In the PC world, ATI and NVIDIA duke it out every 6 months for retail sales and OEM customers.  The Mac world is a little different, without tons of OEMs and a very small retail market, the ATI/NVIDIA battle is considerably less heated. 

Apple, being the largest customer for Mac video cards, causes things to work a bit differently.  While priding themselves on being quite secretive about future product plans, Apple does routinely share bits and pieces of their roadmaps with ATI and NVIDIA – detailing their graphics card needs for future notebooks and desktops.  ATI and NVIDIA, in turn, pitch to Apple their forthcoming GPUs that would potentially meet the requirements of Apple’s roadmap. 

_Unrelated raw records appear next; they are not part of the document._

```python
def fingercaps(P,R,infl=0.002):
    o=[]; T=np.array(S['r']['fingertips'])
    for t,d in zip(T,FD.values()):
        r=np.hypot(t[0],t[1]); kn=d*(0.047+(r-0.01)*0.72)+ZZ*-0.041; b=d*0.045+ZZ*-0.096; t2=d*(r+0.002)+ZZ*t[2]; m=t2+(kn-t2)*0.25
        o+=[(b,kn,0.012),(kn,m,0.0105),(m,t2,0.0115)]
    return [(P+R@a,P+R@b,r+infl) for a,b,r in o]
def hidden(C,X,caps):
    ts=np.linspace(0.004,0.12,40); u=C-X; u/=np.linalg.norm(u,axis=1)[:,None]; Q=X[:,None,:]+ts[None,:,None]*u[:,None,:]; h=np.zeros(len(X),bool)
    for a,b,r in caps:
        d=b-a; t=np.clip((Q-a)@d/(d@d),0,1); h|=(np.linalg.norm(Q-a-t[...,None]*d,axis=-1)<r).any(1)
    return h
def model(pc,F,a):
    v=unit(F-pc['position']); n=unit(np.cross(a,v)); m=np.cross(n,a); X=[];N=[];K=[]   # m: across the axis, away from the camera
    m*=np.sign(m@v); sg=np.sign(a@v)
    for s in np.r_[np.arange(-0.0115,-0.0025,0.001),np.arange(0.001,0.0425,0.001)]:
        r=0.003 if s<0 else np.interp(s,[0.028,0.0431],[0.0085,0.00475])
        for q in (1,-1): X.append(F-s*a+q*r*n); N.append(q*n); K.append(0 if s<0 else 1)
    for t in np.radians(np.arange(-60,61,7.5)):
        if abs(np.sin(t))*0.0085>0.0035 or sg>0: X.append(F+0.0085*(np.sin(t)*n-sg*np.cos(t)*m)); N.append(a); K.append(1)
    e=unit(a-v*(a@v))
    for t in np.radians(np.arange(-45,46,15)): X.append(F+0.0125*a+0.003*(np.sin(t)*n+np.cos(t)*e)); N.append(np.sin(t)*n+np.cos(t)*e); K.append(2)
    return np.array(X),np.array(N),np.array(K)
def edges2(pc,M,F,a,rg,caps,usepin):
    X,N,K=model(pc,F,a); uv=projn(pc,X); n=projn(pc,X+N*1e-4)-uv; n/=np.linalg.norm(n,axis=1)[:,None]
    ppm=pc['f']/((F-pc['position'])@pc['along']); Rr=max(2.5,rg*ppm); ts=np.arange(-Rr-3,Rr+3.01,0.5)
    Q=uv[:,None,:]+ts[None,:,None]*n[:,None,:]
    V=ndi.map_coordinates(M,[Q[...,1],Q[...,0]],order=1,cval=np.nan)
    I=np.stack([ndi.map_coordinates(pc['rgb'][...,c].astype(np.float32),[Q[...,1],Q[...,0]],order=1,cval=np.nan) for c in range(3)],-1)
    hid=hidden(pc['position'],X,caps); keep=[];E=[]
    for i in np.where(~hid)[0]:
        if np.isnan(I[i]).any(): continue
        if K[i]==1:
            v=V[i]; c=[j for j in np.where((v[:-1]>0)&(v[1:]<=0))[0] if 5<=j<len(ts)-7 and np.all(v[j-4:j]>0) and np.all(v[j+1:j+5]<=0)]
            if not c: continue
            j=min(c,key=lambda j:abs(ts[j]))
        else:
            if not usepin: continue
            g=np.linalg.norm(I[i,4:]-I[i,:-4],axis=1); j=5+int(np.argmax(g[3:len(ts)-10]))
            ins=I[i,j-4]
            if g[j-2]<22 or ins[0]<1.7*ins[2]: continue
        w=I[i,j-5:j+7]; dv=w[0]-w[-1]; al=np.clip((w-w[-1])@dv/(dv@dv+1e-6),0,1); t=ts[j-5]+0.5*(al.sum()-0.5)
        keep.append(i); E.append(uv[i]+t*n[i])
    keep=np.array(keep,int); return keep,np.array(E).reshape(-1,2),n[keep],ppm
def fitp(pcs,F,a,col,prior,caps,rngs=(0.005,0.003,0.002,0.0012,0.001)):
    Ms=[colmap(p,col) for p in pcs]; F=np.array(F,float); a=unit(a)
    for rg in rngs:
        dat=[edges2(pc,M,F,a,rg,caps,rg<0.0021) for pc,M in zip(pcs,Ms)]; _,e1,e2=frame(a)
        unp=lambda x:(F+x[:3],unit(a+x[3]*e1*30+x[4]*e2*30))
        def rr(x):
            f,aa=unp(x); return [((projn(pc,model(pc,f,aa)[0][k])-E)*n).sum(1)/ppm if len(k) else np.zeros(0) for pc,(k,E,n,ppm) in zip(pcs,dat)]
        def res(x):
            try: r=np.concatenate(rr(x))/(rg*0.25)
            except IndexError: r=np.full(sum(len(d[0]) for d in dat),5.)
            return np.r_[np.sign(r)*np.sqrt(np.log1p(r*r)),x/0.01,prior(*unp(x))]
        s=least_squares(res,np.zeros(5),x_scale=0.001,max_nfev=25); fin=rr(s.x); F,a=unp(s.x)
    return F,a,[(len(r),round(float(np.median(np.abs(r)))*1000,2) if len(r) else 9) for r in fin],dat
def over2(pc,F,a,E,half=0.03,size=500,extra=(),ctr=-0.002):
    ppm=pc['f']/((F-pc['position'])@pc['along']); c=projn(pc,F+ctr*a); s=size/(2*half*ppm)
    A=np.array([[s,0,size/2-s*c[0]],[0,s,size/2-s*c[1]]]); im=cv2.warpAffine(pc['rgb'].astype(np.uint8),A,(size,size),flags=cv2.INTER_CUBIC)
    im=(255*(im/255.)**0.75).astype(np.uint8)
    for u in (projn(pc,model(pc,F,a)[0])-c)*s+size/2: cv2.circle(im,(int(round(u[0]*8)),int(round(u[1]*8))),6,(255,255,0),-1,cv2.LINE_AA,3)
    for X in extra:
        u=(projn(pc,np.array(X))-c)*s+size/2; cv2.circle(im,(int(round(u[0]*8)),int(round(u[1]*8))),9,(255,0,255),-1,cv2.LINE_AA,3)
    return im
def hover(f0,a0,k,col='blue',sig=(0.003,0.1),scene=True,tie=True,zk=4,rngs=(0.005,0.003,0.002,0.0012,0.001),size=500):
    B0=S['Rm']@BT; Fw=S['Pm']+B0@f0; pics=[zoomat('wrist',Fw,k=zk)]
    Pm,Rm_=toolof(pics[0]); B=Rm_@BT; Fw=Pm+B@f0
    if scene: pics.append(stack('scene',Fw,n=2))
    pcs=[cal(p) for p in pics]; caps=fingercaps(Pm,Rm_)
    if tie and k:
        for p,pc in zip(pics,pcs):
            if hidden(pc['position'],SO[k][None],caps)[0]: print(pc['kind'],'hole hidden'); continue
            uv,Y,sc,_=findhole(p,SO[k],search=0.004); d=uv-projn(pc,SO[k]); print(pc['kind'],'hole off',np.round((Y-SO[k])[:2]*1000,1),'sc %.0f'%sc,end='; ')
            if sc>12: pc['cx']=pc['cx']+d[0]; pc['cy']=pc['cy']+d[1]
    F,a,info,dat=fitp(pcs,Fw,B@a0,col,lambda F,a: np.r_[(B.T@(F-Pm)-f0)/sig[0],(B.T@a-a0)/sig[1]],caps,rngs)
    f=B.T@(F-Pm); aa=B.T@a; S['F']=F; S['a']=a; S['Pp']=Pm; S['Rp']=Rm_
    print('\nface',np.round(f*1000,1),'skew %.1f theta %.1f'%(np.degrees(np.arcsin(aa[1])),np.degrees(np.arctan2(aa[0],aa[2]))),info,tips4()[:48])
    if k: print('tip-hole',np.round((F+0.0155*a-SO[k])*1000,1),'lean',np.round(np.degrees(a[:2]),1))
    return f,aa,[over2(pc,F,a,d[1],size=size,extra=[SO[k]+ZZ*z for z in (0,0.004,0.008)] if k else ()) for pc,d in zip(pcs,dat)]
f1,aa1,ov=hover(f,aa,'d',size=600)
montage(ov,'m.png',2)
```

Apple then decides which GPUs they want to use based on a variety of factors including, but not limited to, feature set, performance and price point.  Apple also does their best to strike a balance between ATI and NVIDIA, so they never overly support one manufacturer over another. 

Most recently the flagship GPU for Apple’s G5 line was ATI’s Radeon 9800 Pro Mac Special Edition, which was then replaced by NVIDIA’s GeForce 6800 Ultra DDL.  Today, ATI is releasing into retail the first alternative to the GeForce 6800 Ultra DDL – the Radeon X800 XT Mac Edition. 

Priced at $499, the 256MB X800 XT Mac Edition is a lower clocked version of the PC X800 XT.  While the PC X800 XT runs at a 500MHz core clock with 1GHz memory, the X800 XT Mac Edition runs at a 475MHz core clock while keeping the same memory clock.  The reason behind the lower core clock speed is simple, ATI’s not making a whole lot of X800 XT Mac Edition boards, so they want to make sure they are as high yielding as possible.  In order to meet the $499 price point they had to slightly lower the core clock speed.  We did promptly inform ATI that Mac folks don’t like their cards to be clocked lower than the PC equivalents but given the small clock difference, we’d much rather have a cheaper card.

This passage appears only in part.